Я уже проваливался в дрёму, когда в сознании прорезался какой-то звук. Не тот, к которому я привык за эти дни. Не вой ветра, не скрип снега, не треск дров в костре.
Что-то другое. Низкое, нарастающее, вибрирующее.
Сначала я подумал — уши. Радиация, недоедание, бессонница — мало ли отчего может зашуметь в голове. Но звук не уходил, не таял, а становился чётче, ровнее. В нём появился ритм, пульсация, которую я не мог не узнать.
Вертолёт.
Я сел на матрасе, не веря своим ушам. Часы на столе тикали равнодушно, а звук рос, заполнял собой тесную комнатку, пробивался сквозь бетон и снег. Рокот лопастей, ровный гул двигателя — я слышал это тысячу раз в той, другой жизни.
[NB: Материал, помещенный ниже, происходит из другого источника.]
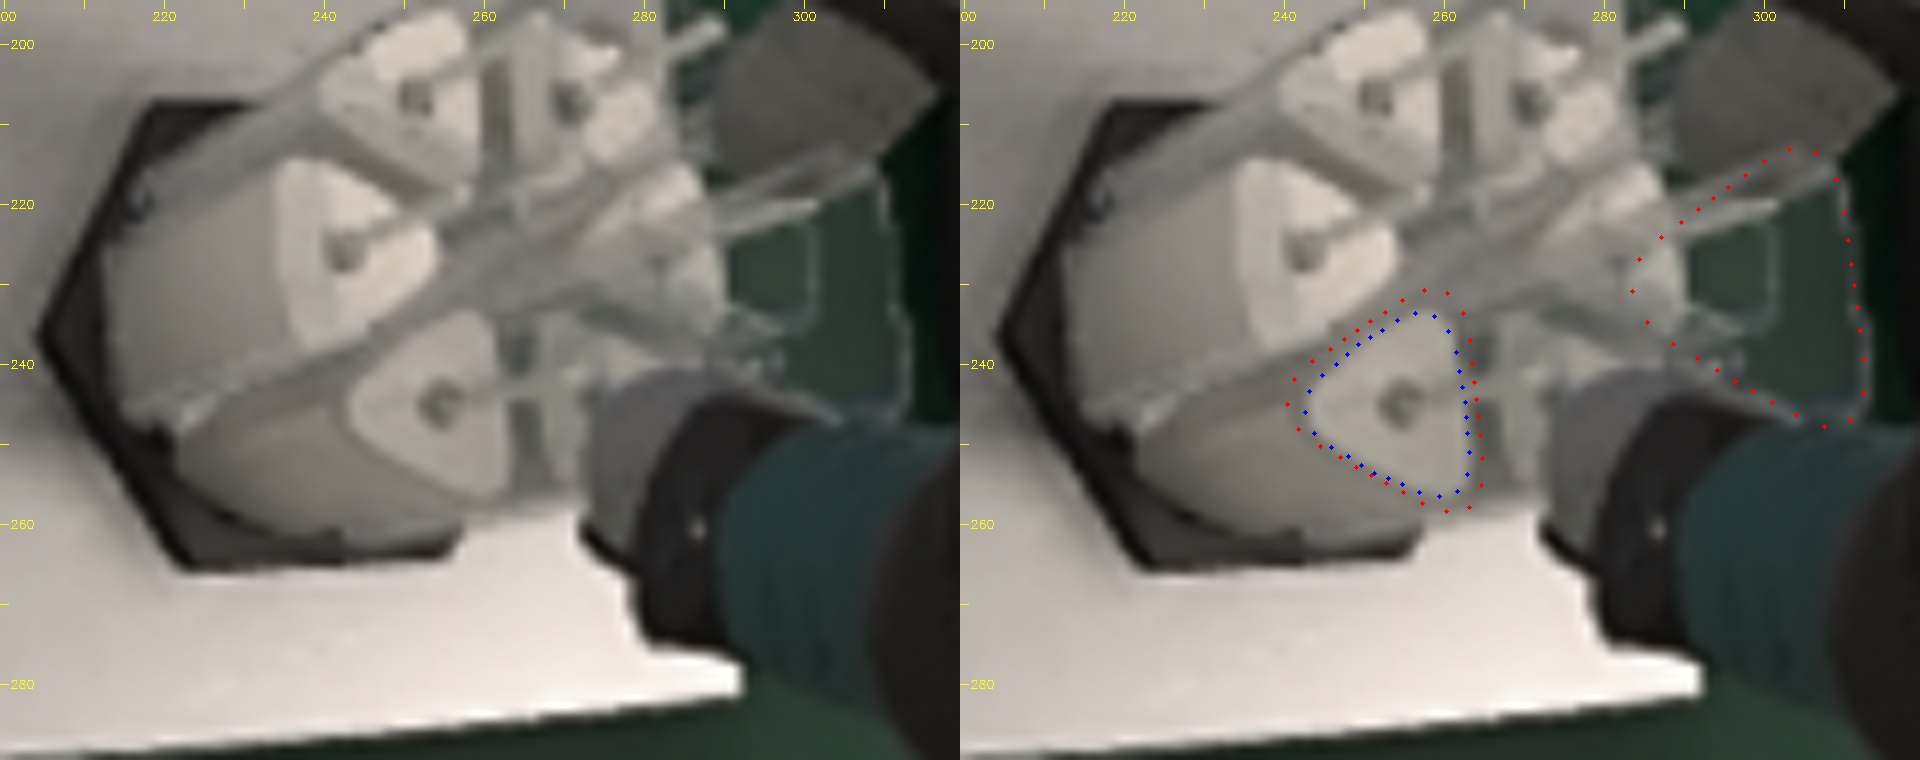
И здесь, в этом мёртвом, выстуженном аду, этот звук казался невозможным чудом.
Я вскочил. Унты натянул даже не затянув ремешки. Схватил на бегу зажигалку и нож, механически сунул в карманы. Вылетел из комнатки, взлетел по лестнице, едва не поскользнувшись на обледенелых ступенях.
Снаружи — серый, плоский свет. Небо низкое, тяжёлое. И в этом небе, совсем низко, почти над самыми крышами, висел вертолёт.
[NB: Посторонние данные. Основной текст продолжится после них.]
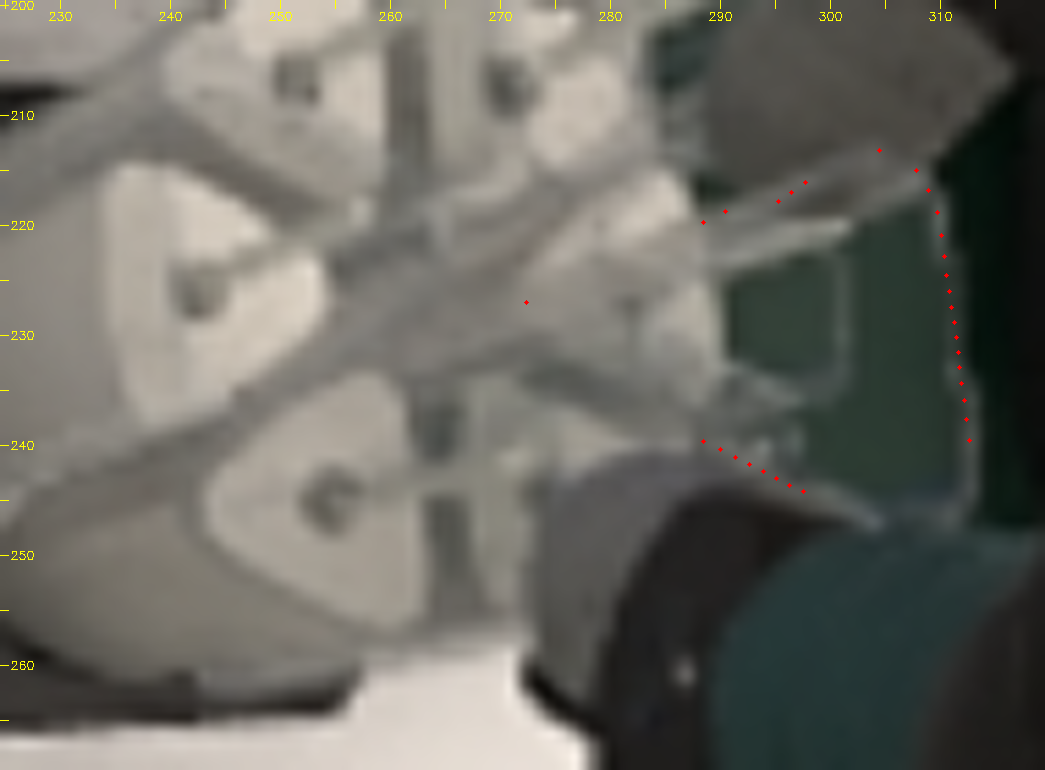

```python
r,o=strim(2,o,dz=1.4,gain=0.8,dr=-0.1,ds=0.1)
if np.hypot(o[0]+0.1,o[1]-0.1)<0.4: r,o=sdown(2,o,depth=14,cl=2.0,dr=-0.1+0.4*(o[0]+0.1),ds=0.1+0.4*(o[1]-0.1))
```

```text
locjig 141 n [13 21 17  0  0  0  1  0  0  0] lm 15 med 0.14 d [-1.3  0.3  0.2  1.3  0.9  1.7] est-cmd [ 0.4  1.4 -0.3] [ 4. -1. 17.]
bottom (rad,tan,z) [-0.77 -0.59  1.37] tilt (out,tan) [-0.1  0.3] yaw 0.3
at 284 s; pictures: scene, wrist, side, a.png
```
Большой, тёмный, с длинным хвостом и стеклянной кабиной. Он шёл неровно, кренясь, словно пилот пытался удержать машину в воздухе из последних сил. Винты резали сырой воздух с надсадным, захлёбывающимся воем.
Рядом с автосервисом торчали остатки пожарной лестницы, ведущей на крышу. Я ухватился за ржавую перекладину, подтянулся, перескакивая через провалы. Ладони обожгло холодом, но я не чувствовал, устремив всё внимание — туда, в серое небо.
Забравшись наверх, я вытянулся, всматриваясь. Отсюда вертолёт был виден лучше, он шёл со стороны центра города, низко-низко, едва не цепляя верхушки руин. Я видел кабину, тёмные пятна стёкол, иллюминаторы. Видел, как борт слегка дымит — тонкая, едва заметная струйка черни на фоне серого неба.
Подбит. Он был подбит.
И в ту же секунду, без предупреждения — ни гула мотора, ни свиста, — из низких, рваных туч, словно нож из ножен, вынырнул самолёт.
Маленький, юркий, тёмный. Он даже не задержался, не сбросил скорость — только мелькнул на миг, чёткий хищный силуэт, и тут же из-под его крыла сорвалась светящаяся нить.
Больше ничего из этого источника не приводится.